You might be wondering whether this is mostly an enterprise feature. I do not think of it that way. It helps enterprises, yes, but it also helps any Microsoft-based team that wants a cleaner first run. The value is not just scale. The value is fit. When the setup matches the provider and the mailbox model people already use, the product feels easier to adopt and easier to explain internally.

For teams built around Outlook 365 work mailboxes, this update should remove a lot of unnecessary friction between the inbox they already trust and the event stream they want to build on top of it.

Want to prove the flow first and choose the mailbox later?

I kept loopback smaller in the product story, yet I think it plays an important role in time-to-value.

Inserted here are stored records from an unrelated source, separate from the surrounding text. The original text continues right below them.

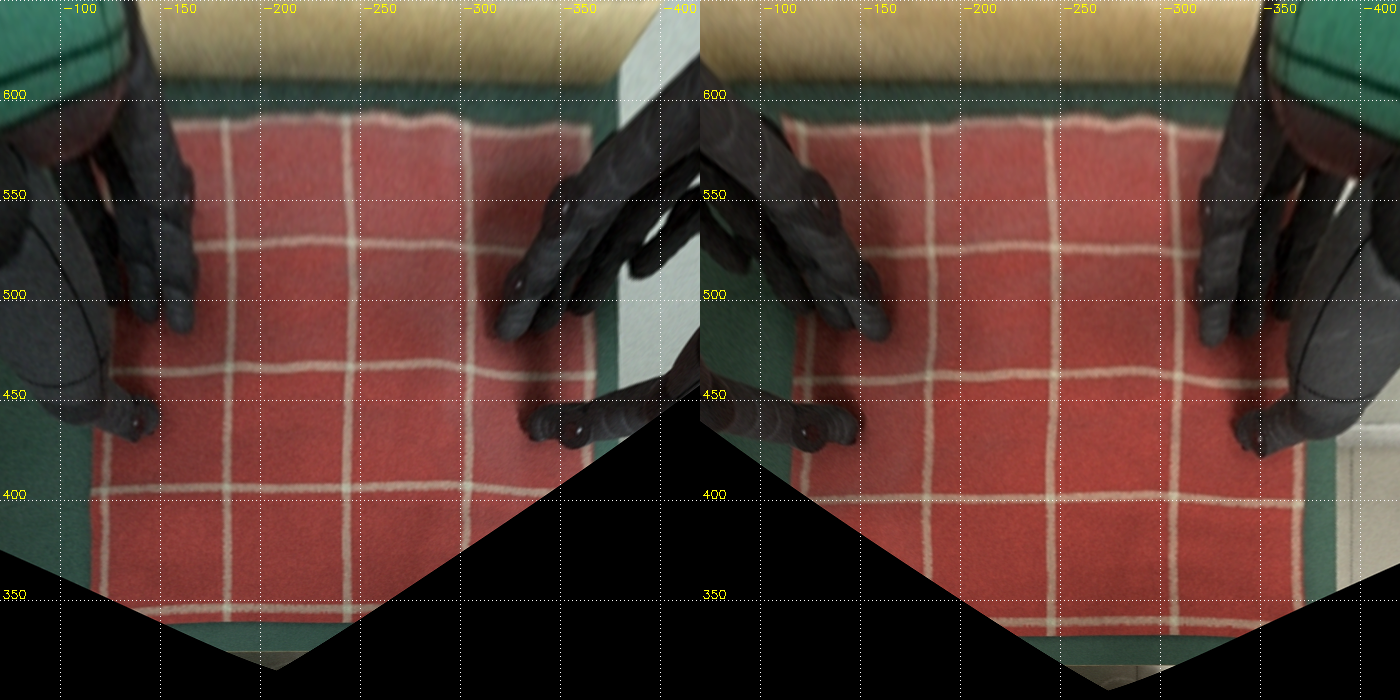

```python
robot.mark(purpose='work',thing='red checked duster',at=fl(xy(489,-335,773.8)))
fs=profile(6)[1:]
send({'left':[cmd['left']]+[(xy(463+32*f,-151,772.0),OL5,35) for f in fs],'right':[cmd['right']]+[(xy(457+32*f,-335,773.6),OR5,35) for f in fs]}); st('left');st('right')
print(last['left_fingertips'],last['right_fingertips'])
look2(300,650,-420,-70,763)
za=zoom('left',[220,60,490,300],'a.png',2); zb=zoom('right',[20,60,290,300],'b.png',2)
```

When someone starts with MailWebhook, the first question is often simple: “Will my endpoint receive the payload I expect?” That is a fair question. Before a team debates mailbox ownership, provider choice, or long-term routing rules, it usually wants a quick proof that the end-to-end path works.

That is exactly where loopback helps.

In onboarding, MailWebhook can create a temporary mailbox with a memorable address. A user can keep the default Test loopback endpoint or switch to their own endpoint, Slack, or Telegram target. Then they send a real test email, inspect the payload preview, and confirm delivery behavior. The whole flow stays close to the actual product experience, which is what makes it useful. This is real email moving through a real route.

Loopback is temporary by design. It stays outside normal mailbox lists, and it does not count against regular mailbox limits. I see it as a fast starting point rather than a destination. Its job is to reduce hesitation and help users move from curiosity to confidence.

That creates a practical progression for new teams:

  1. Start with loopback and verify the full route.
  2. Move to Gmail if the source mailbox already lives in Google Workspace.
  3. Move to Microsoft 365 if the source mailbox already lives in Outlook 365 work mailboxes.

This is the shape I wanted for the release. First, give users a way to test fast. Then, give them provider-native paths for the real mailbox they already use every day. That progression keeps setup aligned with the actual decision a team is making at each step.

If your team has been waiting for a lower-friction way to get email into MailWebhook, this update is for you. Try the mailbox flow, run a real message through it, and see how quickly you can get from inbox to payload. I would love to hear where Gmail or Microsoft 365 now fits into your workflow.